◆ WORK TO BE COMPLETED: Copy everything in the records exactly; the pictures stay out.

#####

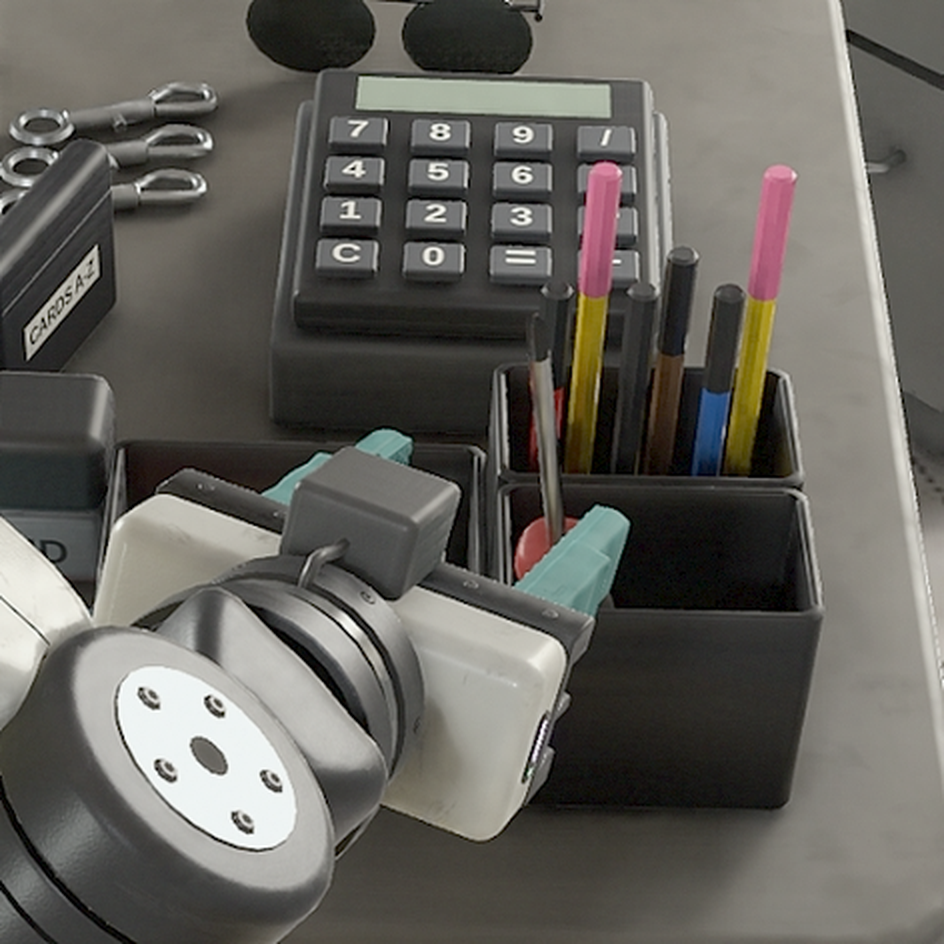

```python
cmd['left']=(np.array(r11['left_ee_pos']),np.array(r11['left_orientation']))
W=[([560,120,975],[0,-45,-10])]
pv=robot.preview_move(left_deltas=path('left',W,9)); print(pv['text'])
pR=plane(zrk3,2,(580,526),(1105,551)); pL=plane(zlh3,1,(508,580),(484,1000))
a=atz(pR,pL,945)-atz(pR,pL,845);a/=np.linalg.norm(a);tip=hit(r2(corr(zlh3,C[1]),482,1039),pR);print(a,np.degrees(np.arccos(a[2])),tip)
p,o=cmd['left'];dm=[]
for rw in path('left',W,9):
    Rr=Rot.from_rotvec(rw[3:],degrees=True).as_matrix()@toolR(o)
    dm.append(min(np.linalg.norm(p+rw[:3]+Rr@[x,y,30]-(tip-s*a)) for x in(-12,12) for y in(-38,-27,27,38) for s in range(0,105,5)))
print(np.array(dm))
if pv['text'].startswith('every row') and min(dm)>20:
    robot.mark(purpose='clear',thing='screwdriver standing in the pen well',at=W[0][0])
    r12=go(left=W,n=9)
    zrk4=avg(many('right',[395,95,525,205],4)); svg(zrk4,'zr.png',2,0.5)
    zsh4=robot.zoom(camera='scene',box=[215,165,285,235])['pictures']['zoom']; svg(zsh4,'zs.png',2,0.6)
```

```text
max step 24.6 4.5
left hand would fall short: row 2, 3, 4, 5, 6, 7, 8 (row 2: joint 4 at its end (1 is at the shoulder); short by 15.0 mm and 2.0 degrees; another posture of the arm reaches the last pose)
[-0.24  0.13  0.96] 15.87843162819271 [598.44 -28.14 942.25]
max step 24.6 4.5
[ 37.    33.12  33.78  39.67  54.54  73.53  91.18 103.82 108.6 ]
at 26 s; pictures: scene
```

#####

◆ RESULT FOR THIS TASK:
```python
cmd['left']=(np.array(r11['left_ee_pos']),np.array(r11['left_orientation']))
W=[([560,120,975],[0,-45,-10])]
pv=robot.preview_move(left_deltas=path('left',W,9)); print(pv['text'])
pR=plane(zrk3,2,(580,526),(1105,551)); pL=plane(zlh3,1,(508,580),(484,1000))
a=atz(pR,pL,945)-atz(pR,pL,845);a/=np.linalg.norm(a);tip=hit(r2(corr(zlh3,C[1]),482,1039),pR);print(a,np.degrees(np.arccos(a[2])),tip)
p,o=cmd['left'];dm=[]
for rw in path('left',W,9):
    Rr=Rot.from_rotvec(rw[3:],degrees=True).as_matrix()@toolR(o)
    dm.append(min(np.linalg.norm(p+rw[:3]+Rr@[x,y,30]-(tip-s*a)) for x in(-12,12) for y in(-38,-27,27,38) for s in range(0,105,5)))
print(np.array(dm))
if pv['text'].startswith('every row') and min(dm)>20:
    robot.mark(purpose='clear',thing='screwdriver standing in the pen well',at=W[0][0])
    r12=go(left=W,n=9)
    zrk4=avg(many('right',[395,95,525,205],4)); svg(zrk4,'zr.png',2,0.5)
    zsh4=robot.zoom(camera='scene',box=[215,165,285,235])['pictures']['zoom']; svg(zsh4,'zs.png',2,0.6)
```

```text
max step 24.6 4.5
left hand would fall short: row 2, 3, 4, 5, 6, 7, 8 (row 2: joint 4 at its end (1 is at the shoulder); short by 15.0 mm and 2.0 degrees; another posture of the arm reaches the last pose)
[-0.24  0.13  0.96] 15.87843162819271 [598.44 -28.14 942.25]
max step 24.6 4.5
[ 37.    33.12  33.78  39.67  54.54  73.53  91.18 103.82 108.6 ]
at 26 s; pictures: scene
```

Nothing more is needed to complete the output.